Além da roupa específica para enfrentar temperatura próxima dos -20°C, é preciso estar preparado com alimentos, água e produtos de higiene. Por questões fitossanitárias, alimentos crus como carne e vegetais que brotem não podem entrar em alguns países. Outra curiosidade: o botijão de gás precisa ser transportado dentro da cabine para evitar congelamento. “Chimarrão e muita lã são indispensáveis”, destaca o motorista, que mantém na cabine os confortos necessários para dias de parada forçada.

Qual é a importância da comunicação e do apoio entre colegas?

“Quem sai para uma rota como esta do Mercosul tem data para partir, mas não sabe quando volta. A família fica em casa esperando, mas sabe desta rotina.
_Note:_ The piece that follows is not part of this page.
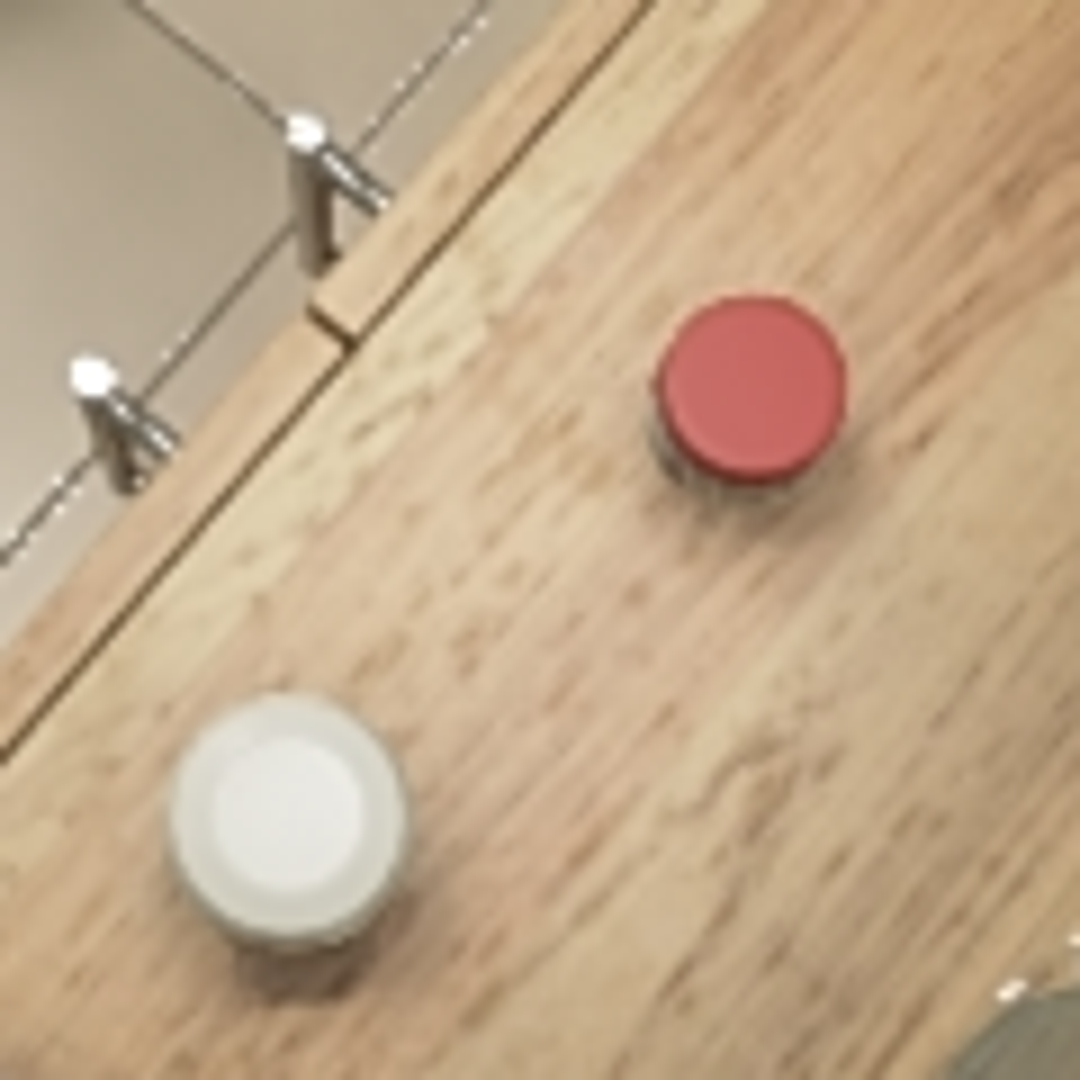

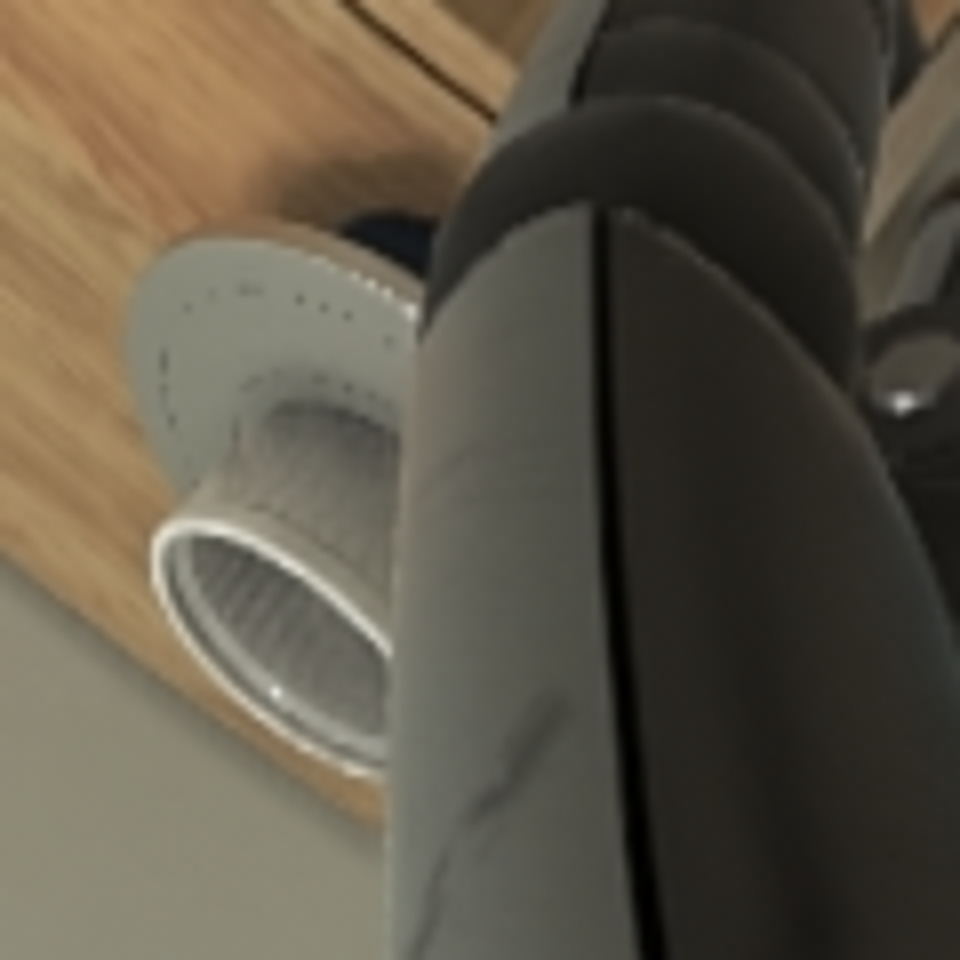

Hoje, graças ao telefone, a comunicação ameniza um pouco esta distância”, afirma Volnei. Ele também destaca que, sempre que alguém precisa de ajuda na estrada, o apoio vem principalmente dos colegas de profissão, formando uma rede de solidariedade entre os caminhoneiros.

Qual é a situação do clima e da rotina na região?

Na Patagônia, o dia só amanhece por completo depois das 8h30 da manhã e a noite chega depois das 21h. Por ser uma região de deserto, a variação de temperatura também é grande. No verão, os termômetros frequentemente ultrapassam os 40°C, e o vento intenso leva areia para todo lado, exigindo que as refeições sejam preparadas em ambiente fechado. A meteorologia prevê diminuição do frio para as próximas semanas, mas os termômetros não devem ultrapassar 10°C.

Como a rotina do caminhoneiro impacta a economia do transporte?

Volnei não sabe certo quando estará de volta a Chapecó. Depois de entregar uma carga de carne em Buenos Aires, ele andou mais de mil quilômetros com o caminhão vazio para carregar frutas que serão transportadas até a Ceasa, em São Paulo. Estima‑se que cerca de 500 caminhões brasileiros estejam na região da Patagônia durante o ano todo, movimentando a economia do transporte internacional e abastecendo o mercado brasileiro com produtos da América do Sul.